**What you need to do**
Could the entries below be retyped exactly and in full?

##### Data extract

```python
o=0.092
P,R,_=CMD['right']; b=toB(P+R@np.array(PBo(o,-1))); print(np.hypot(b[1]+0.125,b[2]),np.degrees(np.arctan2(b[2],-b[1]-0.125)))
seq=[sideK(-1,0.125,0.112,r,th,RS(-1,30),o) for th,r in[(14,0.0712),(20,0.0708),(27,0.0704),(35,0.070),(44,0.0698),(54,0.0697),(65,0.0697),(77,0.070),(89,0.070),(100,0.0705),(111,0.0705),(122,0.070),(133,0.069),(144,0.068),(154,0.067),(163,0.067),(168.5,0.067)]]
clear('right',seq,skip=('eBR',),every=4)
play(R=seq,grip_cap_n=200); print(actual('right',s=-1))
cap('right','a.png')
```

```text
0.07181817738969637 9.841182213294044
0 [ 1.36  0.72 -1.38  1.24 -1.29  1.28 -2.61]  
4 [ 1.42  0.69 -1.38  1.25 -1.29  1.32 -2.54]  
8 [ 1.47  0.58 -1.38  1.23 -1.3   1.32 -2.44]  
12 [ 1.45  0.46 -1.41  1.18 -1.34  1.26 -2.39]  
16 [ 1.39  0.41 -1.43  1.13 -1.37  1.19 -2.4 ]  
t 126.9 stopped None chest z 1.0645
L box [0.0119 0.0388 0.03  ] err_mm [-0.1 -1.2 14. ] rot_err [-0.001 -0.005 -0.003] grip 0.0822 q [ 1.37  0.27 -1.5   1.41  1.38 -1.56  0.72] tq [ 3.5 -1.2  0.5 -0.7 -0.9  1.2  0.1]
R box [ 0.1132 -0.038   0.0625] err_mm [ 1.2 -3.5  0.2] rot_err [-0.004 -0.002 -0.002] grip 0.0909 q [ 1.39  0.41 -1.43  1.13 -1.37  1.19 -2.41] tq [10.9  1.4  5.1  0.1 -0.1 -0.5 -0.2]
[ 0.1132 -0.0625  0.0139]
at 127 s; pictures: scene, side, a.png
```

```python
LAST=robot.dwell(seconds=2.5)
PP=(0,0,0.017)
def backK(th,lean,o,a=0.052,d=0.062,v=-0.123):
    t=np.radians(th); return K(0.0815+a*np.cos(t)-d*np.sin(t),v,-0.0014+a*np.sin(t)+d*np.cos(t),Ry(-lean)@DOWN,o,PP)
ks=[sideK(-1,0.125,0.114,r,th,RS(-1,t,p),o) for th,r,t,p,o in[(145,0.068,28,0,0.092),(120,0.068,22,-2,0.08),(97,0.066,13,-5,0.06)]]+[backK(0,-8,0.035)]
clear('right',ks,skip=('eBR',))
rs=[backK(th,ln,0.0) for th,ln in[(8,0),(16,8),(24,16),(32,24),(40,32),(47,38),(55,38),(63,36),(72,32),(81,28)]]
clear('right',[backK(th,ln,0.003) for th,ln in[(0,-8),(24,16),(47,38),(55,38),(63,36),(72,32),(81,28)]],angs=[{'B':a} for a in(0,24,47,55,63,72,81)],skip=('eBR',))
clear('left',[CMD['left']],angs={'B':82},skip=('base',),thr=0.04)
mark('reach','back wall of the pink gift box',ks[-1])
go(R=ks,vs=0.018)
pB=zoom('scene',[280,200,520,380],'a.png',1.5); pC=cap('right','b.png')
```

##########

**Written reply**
```python
o=0.092
P,R,_=CMD['right']; b=toB(P+R@np.array(PBo(o,-1))); print(np.hypot(b[1]+0.125,b[2]),np.degrees(np.arctan2(b[2],-b[1]-0.125)))
seq=[sideK(-1,0.125,0.112,r,th,RS(-1,30),o) for th,r in[(14,0.0712),(20,0.0708),(27,0.0704),(35,0.070),(44,0.0698),(54,0.0697),(65,0.0697),(77,0.070),(89,0.070),(100,0.0705),(111,0.0705),(122,0.070),(133,0.069),(144,0.068),(154,0.067),(163,0.067),(168.5,0.067)]]
clear('right',seq,skip=('eBR',),every=4)
play(R=seq,grip_cap_n=200); print(actual('right',s=-1))
cap('right','a.png')
```

```text
0.07181817738969637 9.841182213294044
0 [ 1.36  0.72 -1.38  1.24 -1.29  1.28 -2.61]  
4 [ 1.42  0.69 -1.38  1.25 -1.29  1.32 -2.54]  
8 [ 1.47  0.58 -1.38  1.23 -1.3   1.32 -2.44]  
12 [ 1.45  0.46 -1.41  1.18 -1.34  1.26 -2.39]  
16 [ 1.39  0.41 -1.43  1.13 -1.37  1.19 -2.4 ]  
t 126.9 stopped None chest z 1.0645
L box [0.0119 0.0388 0.03  ] err_mm [-0.1 -1.2 14. ] rot_err [-0.001 -0.005 -0.003] grip 0.0822 q [ 1.37  0.27 -1.5   1.41  1.38 -1.56  0.72] tq [ 3.5 -1.2  0.5 -0.7 -0.9  1.2  0.1]
R box [ 0.1132 -0.038   0.0625] err_mm [ 1.2 -3.5  0.2] rot_err [-0.004 -0.002 -0.002] grip 0.0909 q [ 1.39  0.41 -1.43  1.13 -1.37  1.19 -2.41] tq [10.9  1.4  5.1  0.1 -0.1 -0.5 -0.2]
[ 0.1132 -0.0625  0.0139]
at 127 s; pictures: scene, side, a.png
```

```python
LAST=robot.dwell(seconds=2.5)
PP=(0,0,0.017)
def backK(th,lean,o,a=0.052,d=0.062,v=-0.123):
    t=np.radians(th); return K(0.0815+a*np.cos(t)-d*np.sin(t),v,-0.0014+a*np.sin(t)+d*np.cos(t),Ry(-lean)@DOWN,o,PP)
ks=[sideK(-1,0.125,0.114,r,th,RS(-1,t,p),o) for th,r,t,p,o in[(145,0.068,28,0,0.092),(120,0.068,22,-2,0.08),(97,0.066,13,-5,0.06)]]+[backK(0,-8,0.035)]
clear('right',ks,skip=('eBR',))
rs=[backK(th,ln,0.0) for th,ln in[(8,0),(16,8),(24,16),(32,24),(40,32),(47,38),(55,38),(63,36),(72,32),(81,28)]]
clear('right',[backK(th,ln,0.003) for th,ln in[(0,-8),(24,16),(47,38),(55,38),(63,36),(72,32),(81,28)]],angs=[{'B':a} for a in(0,24,47,55,63,72,81)],skip=('eBR',))
clear('left',[CMD['left']],angs={'B':82},skip=('base',),thr=0.04)
mark('reach','back wall of the pink gift box',ks[-1])
go(R=ks,vs=0.018)
pB=zoom('scene',[280,200,520,380],'a.png',1.5); pC=cap('right','b.png')
```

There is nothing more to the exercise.